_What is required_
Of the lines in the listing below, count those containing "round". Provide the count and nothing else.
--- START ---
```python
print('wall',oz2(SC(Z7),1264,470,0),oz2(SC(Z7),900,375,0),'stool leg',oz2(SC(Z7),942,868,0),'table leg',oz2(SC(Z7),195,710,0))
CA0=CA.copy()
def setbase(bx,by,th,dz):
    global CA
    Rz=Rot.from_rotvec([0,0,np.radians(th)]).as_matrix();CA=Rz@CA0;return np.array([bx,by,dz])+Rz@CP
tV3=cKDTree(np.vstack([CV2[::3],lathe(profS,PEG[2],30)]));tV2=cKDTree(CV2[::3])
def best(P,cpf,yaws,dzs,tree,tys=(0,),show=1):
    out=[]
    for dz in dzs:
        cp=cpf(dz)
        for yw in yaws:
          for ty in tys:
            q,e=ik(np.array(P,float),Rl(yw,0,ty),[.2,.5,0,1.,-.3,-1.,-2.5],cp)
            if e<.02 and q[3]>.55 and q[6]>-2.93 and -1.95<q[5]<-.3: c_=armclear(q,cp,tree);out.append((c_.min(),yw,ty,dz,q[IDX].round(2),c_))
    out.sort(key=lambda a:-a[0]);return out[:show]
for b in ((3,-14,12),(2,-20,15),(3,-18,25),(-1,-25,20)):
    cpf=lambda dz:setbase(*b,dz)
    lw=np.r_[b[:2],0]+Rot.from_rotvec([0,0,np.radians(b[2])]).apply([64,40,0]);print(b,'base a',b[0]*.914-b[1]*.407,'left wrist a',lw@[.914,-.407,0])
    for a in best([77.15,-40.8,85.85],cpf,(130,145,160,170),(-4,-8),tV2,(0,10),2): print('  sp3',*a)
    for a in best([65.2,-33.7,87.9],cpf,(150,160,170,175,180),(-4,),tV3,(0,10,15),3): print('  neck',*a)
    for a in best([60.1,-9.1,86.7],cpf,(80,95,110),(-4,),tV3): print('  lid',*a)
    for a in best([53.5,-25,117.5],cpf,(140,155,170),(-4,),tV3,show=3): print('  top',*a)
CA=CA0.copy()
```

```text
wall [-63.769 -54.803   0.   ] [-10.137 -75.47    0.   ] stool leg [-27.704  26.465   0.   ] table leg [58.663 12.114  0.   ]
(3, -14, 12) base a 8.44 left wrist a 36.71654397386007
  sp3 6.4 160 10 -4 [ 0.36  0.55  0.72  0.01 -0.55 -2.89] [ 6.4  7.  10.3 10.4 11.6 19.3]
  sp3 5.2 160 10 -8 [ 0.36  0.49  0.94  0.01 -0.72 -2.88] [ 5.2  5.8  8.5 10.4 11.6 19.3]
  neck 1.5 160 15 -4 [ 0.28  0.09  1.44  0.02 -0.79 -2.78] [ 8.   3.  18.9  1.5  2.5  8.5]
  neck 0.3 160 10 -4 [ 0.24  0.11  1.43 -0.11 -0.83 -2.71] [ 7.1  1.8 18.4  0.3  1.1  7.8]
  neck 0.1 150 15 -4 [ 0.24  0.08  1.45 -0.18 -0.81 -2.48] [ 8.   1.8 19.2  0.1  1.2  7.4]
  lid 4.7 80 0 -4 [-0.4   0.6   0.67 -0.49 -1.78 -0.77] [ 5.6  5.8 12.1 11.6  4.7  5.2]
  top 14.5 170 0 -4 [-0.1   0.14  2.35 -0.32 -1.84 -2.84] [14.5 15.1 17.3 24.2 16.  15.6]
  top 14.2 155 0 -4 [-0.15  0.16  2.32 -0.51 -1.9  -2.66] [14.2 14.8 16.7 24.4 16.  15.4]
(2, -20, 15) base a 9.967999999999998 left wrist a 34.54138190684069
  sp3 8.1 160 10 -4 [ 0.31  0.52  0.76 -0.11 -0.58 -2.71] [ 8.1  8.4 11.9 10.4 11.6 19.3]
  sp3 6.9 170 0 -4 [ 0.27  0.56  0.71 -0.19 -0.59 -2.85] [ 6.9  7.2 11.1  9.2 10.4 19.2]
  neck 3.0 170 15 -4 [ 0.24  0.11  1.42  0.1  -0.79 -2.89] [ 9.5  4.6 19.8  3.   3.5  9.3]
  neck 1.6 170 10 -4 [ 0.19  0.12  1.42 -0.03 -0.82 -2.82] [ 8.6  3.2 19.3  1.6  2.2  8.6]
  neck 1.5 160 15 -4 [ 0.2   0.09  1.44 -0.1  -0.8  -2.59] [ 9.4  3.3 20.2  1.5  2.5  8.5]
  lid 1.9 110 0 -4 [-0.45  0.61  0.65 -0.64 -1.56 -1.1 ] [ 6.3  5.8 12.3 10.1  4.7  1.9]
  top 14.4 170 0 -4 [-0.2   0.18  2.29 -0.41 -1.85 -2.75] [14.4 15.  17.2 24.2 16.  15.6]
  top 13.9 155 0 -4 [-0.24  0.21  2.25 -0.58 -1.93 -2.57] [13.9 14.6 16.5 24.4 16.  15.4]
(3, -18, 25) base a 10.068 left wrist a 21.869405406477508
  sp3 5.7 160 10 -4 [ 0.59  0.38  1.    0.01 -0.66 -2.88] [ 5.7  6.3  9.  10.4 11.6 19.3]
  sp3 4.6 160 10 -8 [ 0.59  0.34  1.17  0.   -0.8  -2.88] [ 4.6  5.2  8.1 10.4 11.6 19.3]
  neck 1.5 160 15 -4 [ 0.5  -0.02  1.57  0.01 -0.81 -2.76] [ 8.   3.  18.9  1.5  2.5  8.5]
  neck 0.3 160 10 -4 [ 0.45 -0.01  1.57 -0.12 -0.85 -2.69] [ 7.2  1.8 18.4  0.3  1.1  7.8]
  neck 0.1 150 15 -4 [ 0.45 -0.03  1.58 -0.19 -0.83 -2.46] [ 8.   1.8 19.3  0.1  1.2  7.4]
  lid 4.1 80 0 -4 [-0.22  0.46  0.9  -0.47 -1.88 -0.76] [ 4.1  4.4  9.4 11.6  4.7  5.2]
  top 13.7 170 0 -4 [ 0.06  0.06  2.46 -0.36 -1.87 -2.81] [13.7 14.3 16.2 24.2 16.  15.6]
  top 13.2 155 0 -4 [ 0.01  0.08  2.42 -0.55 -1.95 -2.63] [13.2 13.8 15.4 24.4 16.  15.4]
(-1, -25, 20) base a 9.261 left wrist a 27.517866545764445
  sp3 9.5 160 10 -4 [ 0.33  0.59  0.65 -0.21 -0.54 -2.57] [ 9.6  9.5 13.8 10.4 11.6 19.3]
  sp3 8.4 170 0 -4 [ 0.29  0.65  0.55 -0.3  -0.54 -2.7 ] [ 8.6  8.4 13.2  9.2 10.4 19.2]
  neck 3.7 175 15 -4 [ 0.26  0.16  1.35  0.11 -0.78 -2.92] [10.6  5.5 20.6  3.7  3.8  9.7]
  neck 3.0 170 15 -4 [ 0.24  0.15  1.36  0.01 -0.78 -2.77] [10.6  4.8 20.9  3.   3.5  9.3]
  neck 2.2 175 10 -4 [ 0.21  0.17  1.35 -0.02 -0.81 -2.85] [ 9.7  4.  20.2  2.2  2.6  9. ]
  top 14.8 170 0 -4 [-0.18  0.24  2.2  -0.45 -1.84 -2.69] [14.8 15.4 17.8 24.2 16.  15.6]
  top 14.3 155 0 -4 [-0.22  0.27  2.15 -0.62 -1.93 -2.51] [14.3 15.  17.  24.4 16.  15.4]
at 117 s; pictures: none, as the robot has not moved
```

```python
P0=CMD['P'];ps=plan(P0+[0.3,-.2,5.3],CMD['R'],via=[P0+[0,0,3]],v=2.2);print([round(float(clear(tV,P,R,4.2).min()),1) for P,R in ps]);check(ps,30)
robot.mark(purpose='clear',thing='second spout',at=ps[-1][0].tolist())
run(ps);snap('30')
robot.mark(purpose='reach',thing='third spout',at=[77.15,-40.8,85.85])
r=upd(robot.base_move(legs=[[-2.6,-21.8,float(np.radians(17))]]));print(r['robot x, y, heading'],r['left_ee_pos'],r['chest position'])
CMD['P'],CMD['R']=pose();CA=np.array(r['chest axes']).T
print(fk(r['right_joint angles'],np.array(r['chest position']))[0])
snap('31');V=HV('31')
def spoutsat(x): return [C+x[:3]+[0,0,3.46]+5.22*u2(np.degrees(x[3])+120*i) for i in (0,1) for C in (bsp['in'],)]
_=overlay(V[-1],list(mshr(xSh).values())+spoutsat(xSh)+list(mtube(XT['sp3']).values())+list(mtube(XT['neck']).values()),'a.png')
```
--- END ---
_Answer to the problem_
2